Search engine optimization driven journalism
AOL’s acquisition of Huffington Post for $315 Million seems to have been driven in large part by Huffington Post’s ability to publish content that was trending upward on Google search. Rather than report on the news, report on what people are looking for.
From the New York Time’s Claire Cain Miller yesterday morning:
The Huffington Post has hired veteran journalists to beef up its news coverage. But a significant chunk of its readers come instead for articles like one published this week: “Chelsy Davy & Prince Harry: So Happy Together?”
The two-sentence article was just a vehicle for a slide show of photographs of the couple and included no actual news. But “Chelsy Davy” was one of the top searches on Google that day, and soon after the article was published it became one of the first links that popped up in Google’s search results.
It was an example of an art and science at which The Huffington Post excels: search engine optimization, or S.E.O.
Online publishers use software that look at activity on search engines; generate headlines based on it; and assign employed writers and freelancers to write corresponding articles or blog posts.
Perhaps this is the road to profitability for print journalism, but we’re likely to end up with low quality content that’s written to appeal to the search engines, as opposed to people.
Rich Skrenta, chief executive of the search engine Blekkom, told Miller:
S.E.O. is “absolutely essential.” Still, it can turn into a “heroin drip” for publishers. They had this really good content at the beginning, but they realize the more S.E.O. they do, the more money they make, and the pressure really pushes down the quality on their sites.

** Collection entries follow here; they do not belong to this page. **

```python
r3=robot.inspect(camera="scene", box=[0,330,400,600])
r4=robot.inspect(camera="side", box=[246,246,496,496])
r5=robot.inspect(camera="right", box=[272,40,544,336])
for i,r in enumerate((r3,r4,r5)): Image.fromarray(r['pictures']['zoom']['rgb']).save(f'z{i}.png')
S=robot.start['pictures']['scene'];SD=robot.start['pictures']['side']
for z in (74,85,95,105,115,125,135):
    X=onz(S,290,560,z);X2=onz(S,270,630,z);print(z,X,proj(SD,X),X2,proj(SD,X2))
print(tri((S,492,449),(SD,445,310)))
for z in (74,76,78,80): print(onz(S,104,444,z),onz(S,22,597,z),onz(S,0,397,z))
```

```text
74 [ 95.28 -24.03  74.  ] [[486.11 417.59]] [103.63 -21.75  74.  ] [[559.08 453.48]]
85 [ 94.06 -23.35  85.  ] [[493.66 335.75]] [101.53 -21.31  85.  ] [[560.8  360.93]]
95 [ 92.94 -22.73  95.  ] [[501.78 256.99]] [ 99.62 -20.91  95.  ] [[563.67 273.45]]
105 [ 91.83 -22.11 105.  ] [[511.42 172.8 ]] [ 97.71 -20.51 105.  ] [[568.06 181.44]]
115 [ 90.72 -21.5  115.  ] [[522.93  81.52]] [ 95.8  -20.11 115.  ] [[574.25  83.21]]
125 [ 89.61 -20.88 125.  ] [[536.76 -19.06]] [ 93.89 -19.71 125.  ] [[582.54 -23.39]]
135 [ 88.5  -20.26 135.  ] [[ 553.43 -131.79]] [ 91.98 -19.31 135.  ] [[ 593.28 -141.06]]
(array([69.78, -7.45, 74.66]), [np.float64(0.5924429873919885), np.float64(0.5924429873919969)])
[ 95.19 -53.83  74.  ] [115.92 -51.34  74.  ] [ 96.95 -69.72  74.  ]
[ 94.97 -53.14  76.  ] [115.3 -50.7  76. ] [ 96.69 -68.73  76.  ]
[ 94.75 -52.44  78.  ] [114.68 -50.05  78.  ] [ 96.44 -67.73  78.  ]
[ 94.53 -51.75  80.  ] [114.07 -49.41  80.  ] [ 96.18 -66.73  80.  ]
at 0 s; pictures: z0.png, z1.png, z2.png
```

The outcome, as reported by Miller, 35 percent of The Huffington Post’s visits in January came from search engines, compared to 20 percent for CNN.com.

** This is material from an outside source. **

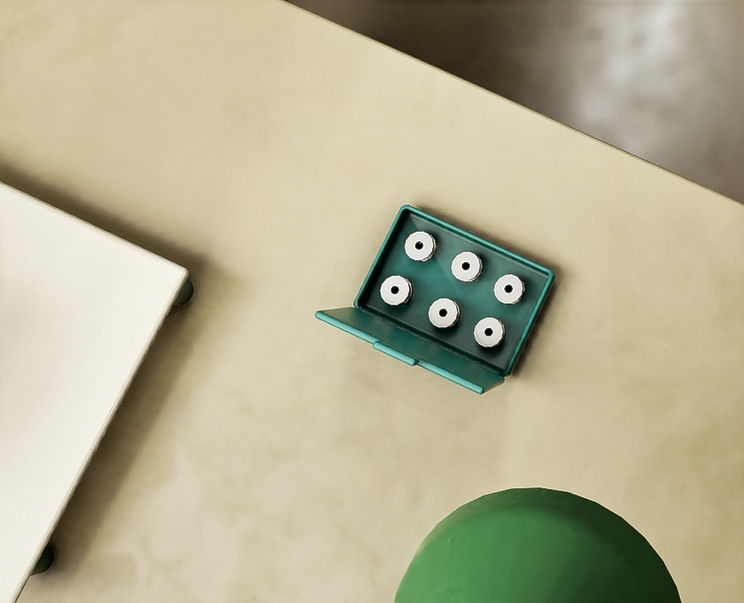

No question writing about what people are looking for can produce valuable content. And I am not implying that Huffington Post does not produce any good content.
The problem comes when publishers produce content just to garner traffic, not to produce something of value. The latter ought to sound very familiar to law firms who publish blogs solely for search.
There is hope for quality content. Social media is increasingly more important in the distribution of content. The better the content, the more likely it will be shared via Twitter, Facebook, and LinkedIn. Google is also going to take sharing into effect in pushing content to the top in search.
And at the end of the day, people do remember who’s offering value.